By contrast, personal relationships between William Walker's followers are, as we expect, dreadful. Odikweos (Odysseus) swears by the Kindly Ones (another Neil Gaiman connection) that he will kill Alice Hong if he can. Let me guess now that that is how she is going to die...

Had the Furies been renamed the Kindly Ones that far back?

Wednesday, 17 February 2021

So Many Years Ago

See A Four Stage Literary Progression.

An author of a popular fictional series presses buttons by referring to earlier episodes. Characters and readers reminisce. (Alan Moore did this big time in his "last Superman story." See Life And Art II.)

When, in A Knight Of Ghosts And Shadows, I, Dominic Flandry is reminded of:

"...Persis d'Io as she had been when she and Flandry said farewell on a planet now destroyed..." (p. 344)

- this refers to Ensign Flandry, the first Flandry novel.
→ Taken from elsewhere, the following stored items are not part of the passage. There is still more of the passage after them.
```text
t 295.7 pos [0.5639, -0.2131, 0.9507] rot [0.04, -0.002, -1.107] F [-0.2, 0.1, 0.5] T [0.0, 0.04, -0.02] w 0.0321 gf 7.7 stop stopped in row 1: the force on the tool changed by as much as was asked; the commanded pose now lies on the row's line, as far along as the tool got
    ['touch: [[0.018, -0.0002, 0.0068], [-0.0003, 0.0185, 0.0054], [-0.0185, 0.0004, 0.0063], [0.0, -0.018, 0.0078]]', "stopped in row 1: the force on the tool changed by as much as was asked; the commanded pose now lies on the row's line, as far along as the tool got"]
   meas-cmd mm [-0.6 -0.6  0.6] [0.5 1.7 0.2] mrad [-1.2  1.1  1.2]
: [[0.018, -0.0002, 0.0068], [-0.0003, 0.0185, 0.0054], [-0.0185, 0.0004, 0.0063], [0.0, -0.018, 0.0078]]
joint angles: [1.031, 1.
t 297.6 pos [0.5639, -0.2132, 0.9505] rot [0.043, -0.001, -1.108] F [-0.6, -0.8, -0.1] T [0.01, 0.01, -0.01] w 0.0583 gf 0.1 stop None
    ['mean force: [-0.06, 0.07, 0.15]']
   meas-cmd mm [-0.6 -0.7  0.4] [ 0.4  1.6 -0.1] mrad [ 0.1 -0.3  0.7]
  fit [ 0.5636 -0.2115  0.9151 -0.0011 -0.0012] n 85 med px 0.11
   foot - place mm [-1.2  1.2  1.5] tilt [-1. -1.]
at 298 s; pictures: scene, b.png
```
When we are told that Persis had never recontacted Flandry, not even when he:

"...well-nigh singlehanded put down the barbarians of Scotha and was knighted for it..." (p. 346)

-this refers to "Tiger By The Tail," the first published Flandry episode.

Let me conclude this post with two similar examples from Ian Fleming, then a peculiar one.

"'Remember that Moonraker job I was on a few years back?'"
-Ian Fleming, Thunderball (London, 1961), 17, p. 141.

Bond remembers:

"...the great battle across the baize he had had with Le Chiffre so many years ago."
-Ian Fleming, On Her Majesty's Secret Service (London, 1965), 2, p. 21.

A few years, so many years - but we are not told how many. Fictional time can be more fluid than real time. We can check the precise year of publication for each volume. In Royale-les-Eaux, Bond also visits the grave of "Vesper Lynd. RIP." (ibid.) Le Chiffre and Vesper are, respectively, the villain and heroine of the first James Bond novel, Casino Royale.

I have referred before to the haunting ending of Alice In Wonderland which refers to this work itself as a tale of long ago.